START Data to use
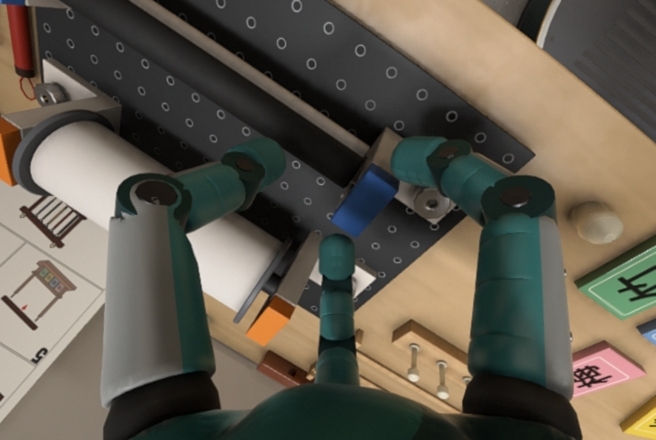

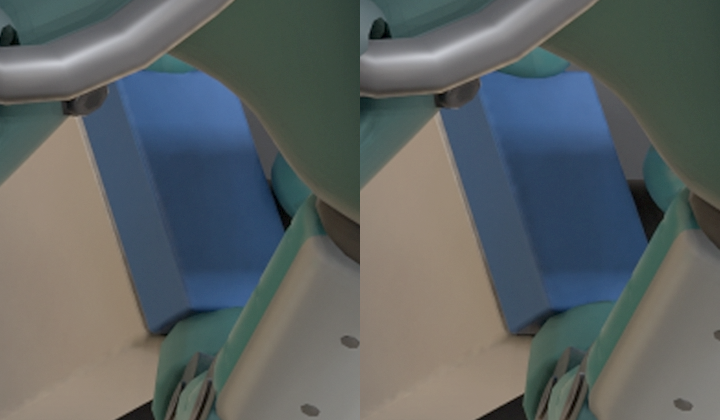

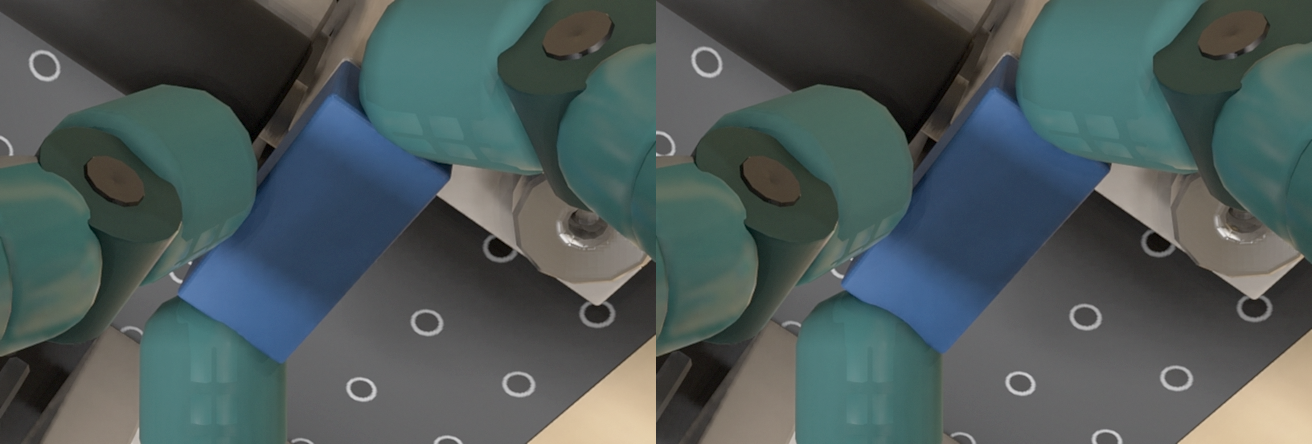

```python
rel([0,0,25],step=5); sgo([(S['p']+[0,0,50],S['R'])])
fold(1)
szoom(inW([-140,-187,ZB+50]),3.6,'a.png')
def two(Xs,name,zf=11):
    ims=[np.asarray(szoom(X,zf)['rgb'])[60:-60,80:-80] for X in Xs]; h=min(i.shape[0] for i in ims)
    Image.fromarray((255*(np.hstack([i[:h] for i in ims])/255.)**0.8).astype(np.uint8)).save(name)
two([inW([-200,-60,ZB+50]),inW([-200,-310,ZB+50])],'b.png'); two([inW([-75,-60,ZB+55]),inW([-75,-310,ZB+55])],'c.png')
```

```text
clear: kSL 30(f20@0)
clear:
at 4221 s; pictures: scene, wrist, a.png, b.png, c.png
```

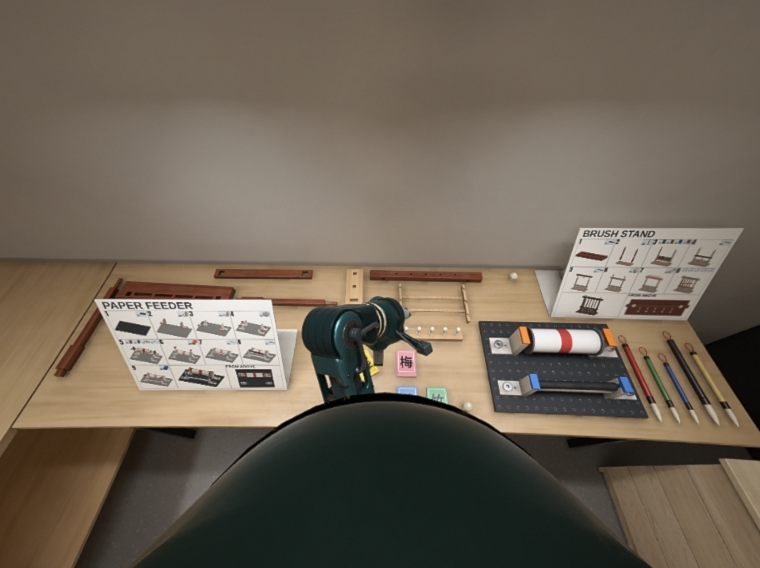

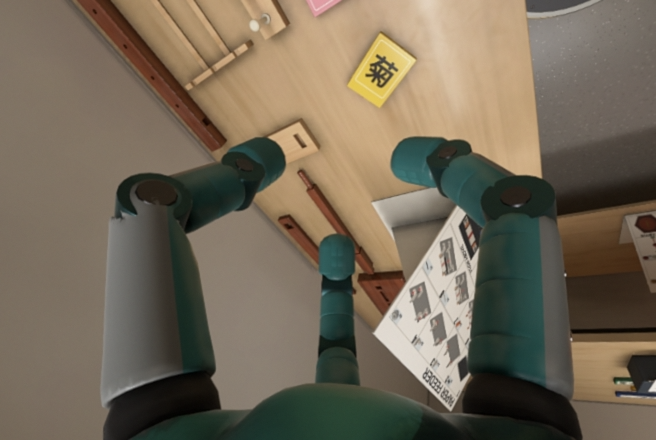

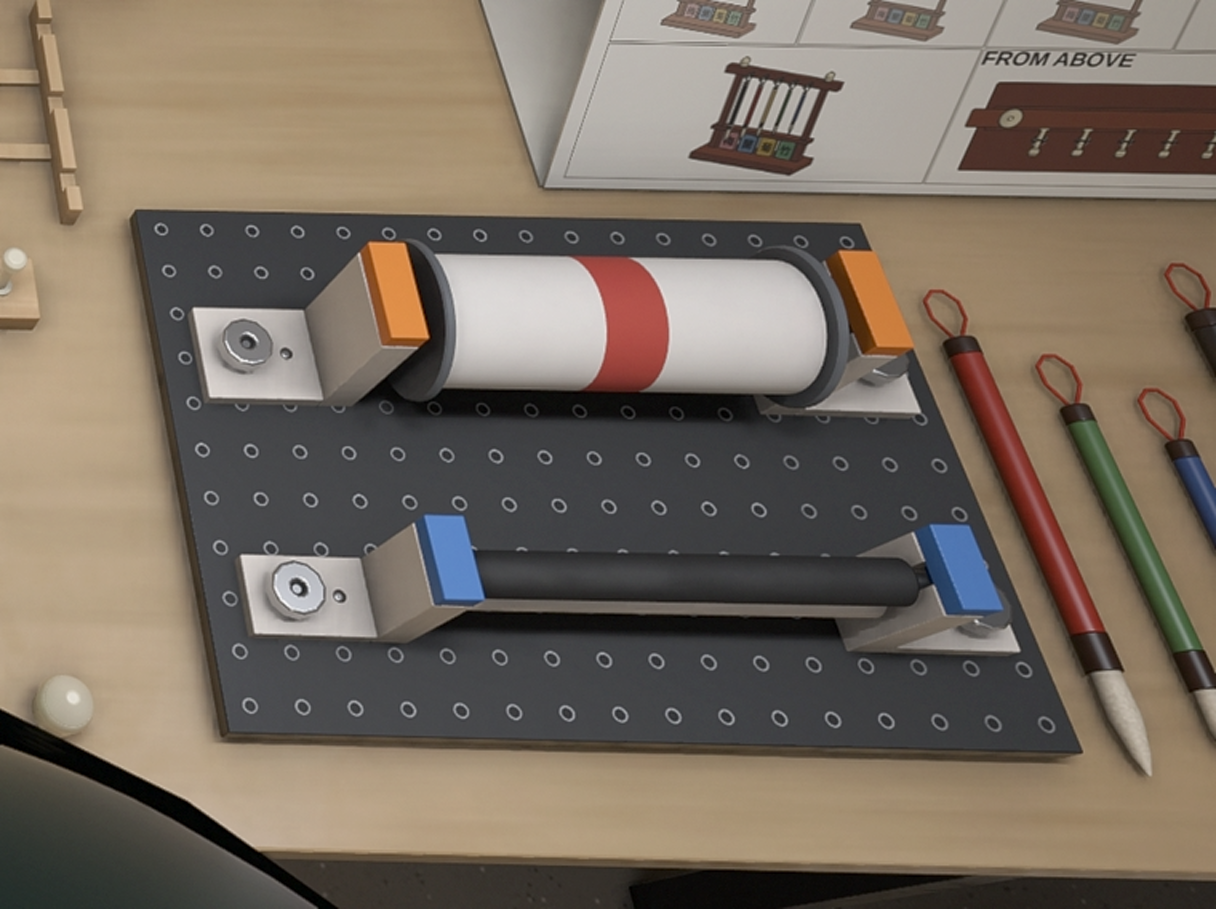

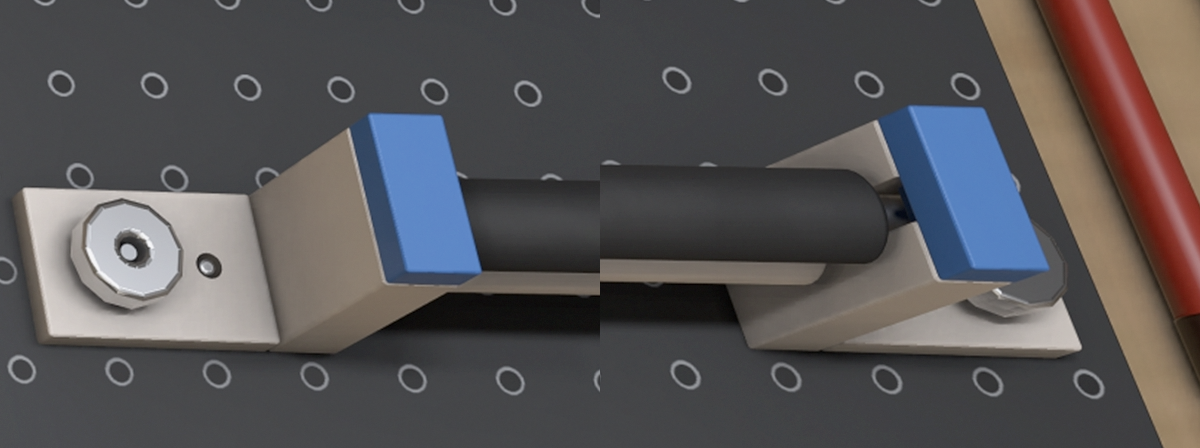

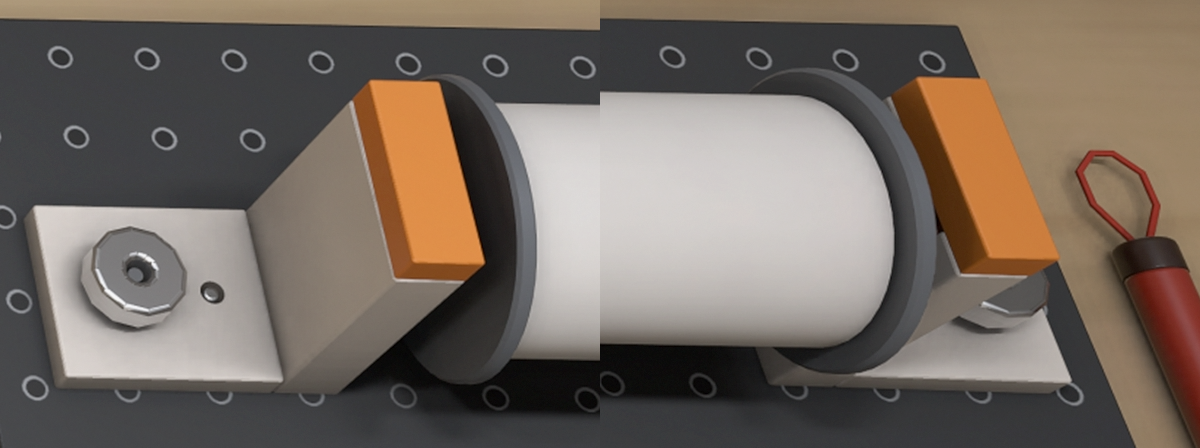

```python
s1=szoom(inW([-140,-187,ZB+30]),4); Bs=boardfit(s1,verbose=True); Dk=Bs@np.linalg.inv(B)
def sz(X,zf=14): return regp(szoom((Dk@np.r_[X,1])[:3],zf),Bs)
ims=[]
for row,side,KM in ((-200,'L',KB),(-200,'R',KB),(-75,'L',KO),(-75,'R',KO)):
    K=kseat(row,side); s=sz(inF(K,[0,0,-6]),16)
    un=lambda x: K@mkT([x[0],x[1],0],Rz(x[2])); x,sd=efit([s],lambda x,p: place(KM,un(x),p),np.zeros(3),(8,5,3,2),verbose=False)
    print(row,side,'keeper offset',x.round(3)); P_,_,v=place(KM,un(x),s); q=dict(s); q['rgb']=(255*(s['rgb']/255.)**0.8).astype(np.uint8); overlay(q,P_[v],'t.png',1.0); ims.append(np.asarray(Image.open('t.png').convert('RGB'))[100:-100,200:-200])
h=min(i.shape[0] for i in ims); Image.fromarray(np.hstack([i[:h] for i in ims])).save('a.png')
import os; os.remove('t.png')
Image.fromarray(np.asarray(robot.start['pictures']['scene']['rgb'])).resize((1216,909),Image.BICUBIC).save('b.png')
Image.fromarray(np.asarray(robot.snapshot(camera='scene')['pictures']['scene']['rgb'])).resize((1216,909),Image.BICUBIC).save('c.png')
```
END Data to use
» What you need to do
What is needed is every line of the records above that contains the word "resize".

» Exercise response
Image.fromarray(np.asarray(robot.start['pictures']['scene']['rgb'])).resize((1216,909),Image.BICUBIC).save('b.png')
Image.fromarray(np.asarray(robot.snapshot(camera='scene')['pictures']['scene']['rgb'])).resize((1216,909),Image.BICUBIC).save('c.png')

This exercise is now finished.